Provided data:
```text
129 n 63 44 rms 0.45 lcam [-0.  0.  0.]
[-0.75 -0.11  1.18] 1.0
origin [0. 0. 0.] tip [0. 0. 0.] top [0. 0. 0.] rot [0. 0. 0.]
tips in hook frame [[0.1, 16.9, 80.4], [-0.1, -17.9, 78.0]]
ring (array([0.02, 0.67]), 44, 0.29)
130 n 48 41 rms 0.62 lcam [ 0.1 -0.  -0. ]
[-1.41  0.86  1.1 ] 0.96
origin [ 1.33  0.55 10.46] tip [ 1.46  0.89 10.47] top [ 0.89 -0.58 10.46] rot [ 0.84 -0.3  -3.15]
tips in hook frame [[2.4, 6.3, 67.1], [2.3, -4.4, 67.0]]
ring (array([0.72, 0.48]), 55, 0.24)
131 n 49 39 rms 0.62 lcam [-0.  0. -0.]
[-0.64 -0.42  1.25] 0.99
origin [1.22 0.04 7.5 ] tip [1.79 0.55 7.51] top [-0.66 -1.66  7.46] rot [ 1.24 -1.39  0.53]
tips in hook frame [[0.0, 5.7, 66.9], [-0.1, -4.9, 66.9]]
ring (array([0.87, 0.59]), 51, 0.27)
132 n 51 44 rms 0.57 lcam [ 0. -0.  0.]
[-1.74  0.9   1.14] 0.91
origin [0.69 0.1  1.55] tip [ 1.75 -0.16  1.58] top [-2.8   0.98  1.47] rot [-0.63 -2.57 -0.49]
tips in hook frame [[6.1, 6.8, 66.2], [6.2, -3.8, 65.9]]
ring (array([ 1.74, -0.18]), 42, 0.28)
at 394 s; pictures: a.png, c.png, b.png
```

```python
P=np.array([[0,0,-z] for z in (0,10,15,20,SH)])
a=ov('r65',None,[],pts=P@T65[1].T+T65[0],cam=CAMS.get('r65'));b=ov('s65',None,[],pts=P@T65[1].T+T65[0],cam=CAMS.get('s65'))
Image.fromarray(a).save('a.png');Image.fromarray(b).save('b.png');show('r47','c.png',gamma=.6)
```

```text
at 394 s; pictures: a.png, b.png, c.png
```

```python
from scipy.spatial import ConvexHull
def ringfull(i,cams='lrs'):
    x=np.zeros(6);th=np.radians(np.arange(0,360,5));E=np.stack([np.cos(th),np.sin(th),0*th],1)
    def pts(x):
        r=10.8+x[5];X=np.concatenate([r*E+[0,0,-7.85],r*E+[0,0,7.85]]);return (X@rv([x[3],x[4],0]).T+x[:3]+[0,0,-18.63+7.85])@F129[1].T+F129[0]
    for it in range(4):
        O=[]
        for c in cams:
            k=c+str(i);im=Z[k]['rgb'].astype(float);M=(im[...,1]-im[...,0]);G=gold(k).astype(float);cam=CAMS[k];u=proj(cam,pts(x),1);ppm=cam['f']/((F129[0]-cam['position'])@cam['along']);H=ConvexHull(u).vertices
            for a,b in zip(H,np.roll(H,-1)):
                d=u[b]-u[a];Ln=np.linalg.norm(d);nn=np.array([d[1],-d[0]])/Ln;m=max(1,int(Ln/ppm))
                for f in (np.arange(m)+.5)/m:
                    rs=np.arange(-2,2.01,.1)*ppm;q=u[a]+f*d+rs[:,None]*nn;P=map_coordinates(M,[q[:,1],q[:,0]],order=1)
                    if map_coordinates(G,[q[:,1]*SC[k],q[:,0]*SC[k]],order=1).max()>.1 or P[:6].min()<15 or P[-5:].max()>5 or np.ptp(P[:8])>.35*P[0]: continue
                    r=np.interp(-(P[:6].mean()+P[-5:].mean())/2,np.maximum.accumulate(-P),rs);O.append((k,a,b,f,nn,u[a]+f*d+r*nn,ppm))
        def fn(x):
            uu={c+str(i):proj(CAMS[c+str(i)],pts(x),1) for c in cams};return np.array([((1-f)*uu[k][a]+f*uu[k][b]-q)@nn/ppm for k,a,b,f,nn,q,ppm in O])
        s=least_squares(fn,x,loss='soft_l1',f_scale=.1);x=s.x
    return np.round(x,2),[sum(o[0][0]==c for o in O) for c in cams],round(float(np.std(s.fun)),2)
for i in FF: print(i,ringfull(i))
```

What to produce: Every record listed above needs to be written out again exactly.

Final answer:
```text
129 n 63 44 rms 0.45 lcam [-0.  0.  0.]
[-0.75 -0.11  1.18] 1.0
origin [0. 0. 0.] tip [0. 0. 0.] top [0. 0. 0.] rot [0. 0. 0.]
tips in hook frame [[0.1, 16.9, 80.4], [-0.1, -17.9, 78.0]]
ring (array([0.02, 0.67]), 44, 0.29)
130 n 48 41 rms 0.62 lcam [ 0.1 -0.  -0. ]
[-1.41  0.86  1.1 ] 0.96
origin [ 1.33  0.55 10.46] tip [ 1.46  0.89 10.47] top [ 0.89 -0.58 10.46] rot [ 0.84 -0.3  -3.15]
tips in hook frame [[2.4, 6.3, 67.1], [2.3, -4.4, 67.0]]
ring (array([0.72, 0.48]), 55, 0.24)
131 n 49 39 rms 0.62 lcam [-0.  0. -0.]
[-0.64 -0.42  1.25] 0.99
origin [1.22 0.04 7.5 ] tip [1.79 0.55 7.51] top [-0.66 -1.66  7.46] rot [ 1.24 -1.39  0.53]
tips in hook frame [[0.0, 5.7, 66.9], [-0.1, -4.9, 66.9]]
ring (array([0.87, 0.59]), 51, 0.27)
132 n 51 44 rms 0.57 lcam [ 0. -0.  0.]
[-1.74  0.9   1.14] 0.91
origin [0.69 0.1  1.55] tip [ 1.75 -0.16  1.58] top [-2.8   0.98  1.47] rot [-0.63 -2.57 -0.49]
tips in hook frame [[6.1, 6.8, 66.2], [6.2, -3.8, 65.9]]
ring (array([ 1.74, -0.18]), 42, 0.28)
at 394 s; pictures: a.png, c.png, b.png
```

```python
P=np.array([[0,0,-z] for z in (0,10,15,20,SH)])
a=ov('r65',None,[],pts=P@T65[1].T+T65[0],cam=CAMS.get('r65'));b=ov('s65',None,[],pts=P@T65[1].T+T65[0],cam=CAMS.get('s65'))
Image.fromarray(a).save('a.png');Image.fromarray(b).save('b.png');show('r47','c.png',gamma=.6)
```

```text
at 394 s; pictures: a.png, b.png, c.png
```

```python
from scipy.spatial import ConvexHull
def ringfull(i,cams='lrs'):
    x=np.zeros(6);th=np.radians(np.arange(0,360,5));E=np.stack([np.cos(th),np.sin(th),0*th],1)
    def pts(x):
        r=10.8+x[5];X=np.concatenate([r*E+[0,0,-7.85],r*E+[0,0,7.85]]);return (X@rv([x[3],x[4],0]).T+x[:3]+[0,0,-18.63+7.85])@F129[1].T+F129[0]
    for it in range(4):
        O=[]
        for c in cams:
            k=c+str(i);im=Z[k]['rgb'].astype(float);M=(im[...,1]-im[...,0]);G=gold(k).astype(float);cam=CAMS[k];u=proj(cam,pts(x),1);ppm=cam['f']/((F129[0]-cam['position'])@cam['along']);H=ConvexHull(u).vertices
            for a,b in zip(H,np.roll(H,-1)):
                d=u[b]-u[a];Ln=np.linalg.norm(d);nn=np.array([d[1],-d[0]])/Ln;m=max(1,int(Ln/ppm))
                for f in (np.arange(m)+.5)/m:
                    rs=np.arange(-2,2.01,.1)*ppm;q=u[a]+f*d+rs[:,None]*nn;P=map_coordinates(M,[q[:,1],q[:,0]],order=1)
                    if map_coordinates(G,[q[:,1]*SC[k],q[:,0]*SC[k]],order=1).max()>.1 or P[:6].min()<15 or P[-5:].max()>5 or np.ptp(P[:8])>.35*P[0]: continue
                    r=np.interp(-(P[:6].mean()+P[-5:].mean())/2,np.maximum.accumulate(-P),rs);O.append((k,a,b,f,nn,u[a]+f*d+r*nn,ppm))
        def fn(x):
            uu={c+str(i):proj(CAMS[c+str(i)],pts(x),1) for c in cams};return np.array([((1-f)*uu[k][a]+f*uu[k][b]-q)@nn/ppm for k,a,b,f,nn,q,ppm in O])
        s=least_squares(fn,x,loss='soft_l1',f_scale=.1);x=s.x
    return np.round(x,2),[sum(o[0][0]==c for o in O) for c in cams],round(float(np.std(s.fun)),2)
for i in FF: print(i,ringfull(i))
```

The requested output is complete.